Men and women are conquered by love in these stories and left to fight for their lives, in various dark rooms, hotels and seedy dives. In Peter Sellers's "Trophy Hunter", a detective is trapped in the mansion of his lover's usurper. In Stan Rogal's "Lie to Me Baby" a dramatic killing is juxtaposed with Hollywood's glamour as a woman lays her lover down for the last time. In William Bankier's story "Only the Beginning" a faded Paul Auster-like detective becomes obsessed with a young waitress and in "Baby Blues" a lawyer flees her stalking ex to have her baby in the Ontario woods.
Two of the most riveting stories in this collection seem, in some ways, to lack overt noir aesthetics or components of mystery, yet they offset some of the crusty hardboiled tone which sometimes threatens to overtake Hardboiled Love. "Loss" by Jean Rae Baxter, for example, is a painful meditation on the mental troubles of a woman who has had a mastectomy. Only after she destroys everything around her, does her mastectomy scar "no longer trouble her." In "Ron and Don" by Mike Barnes, a Polanski-like character sees his ambitions crash around him as he works in a hospital kitchen in Hamilton.

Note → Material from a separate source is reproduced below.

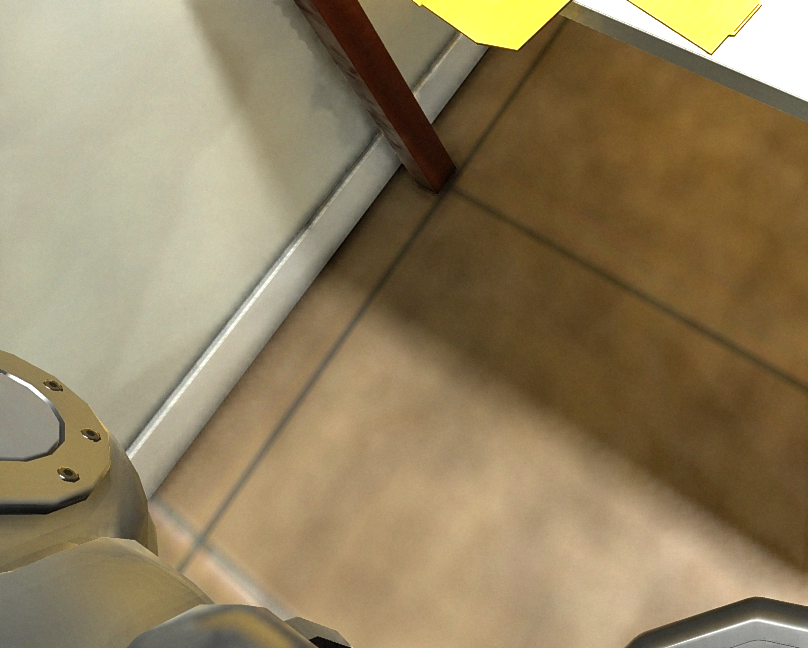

A quirky and strangely tender story, "Ron and Don" is a stylistically seamless read, and dependent on the internal darkness of the individual rather than the external darkness of the world.
Worthy of mention too is Linda Helson's fable-like story "Spinnaker Man". Set in a small Greek village, "Spinnaker Man" tells the tale of human parasites and the power of the evil eye. Last but not least is the bucolic "One's A Heifer", by Sinclair Ross where cabalistic Poe-like mysteries alluded to in barns are enough to scare the wits out of a city-dwelling reader.
In film, pornography and noir are captured by way of darkened rooms and the smouldering sensuality of beautiful actors. Genre writing must depend on different elements, namely the creation of solid inner voices which reflect the idiosyncrasies of a character. Faces and stabbings have to be imagined, rather than seen and so artfulness in the literary genre depends on the genre's constraints, as well as on the craft's details.
For fans, the leap from mystery to noir is a short one and this book is highly recommended for those interested in British and American mysteries. Hardboiled Love succeeds at terrorizing and entertaining the reader, indulging our voyeuristic curiosity about dark, torrid affairs of the heart, and demystifying the stereotype of Canada's polite exterior, as it convincingly portrays the underbelly of love and death in northern towns.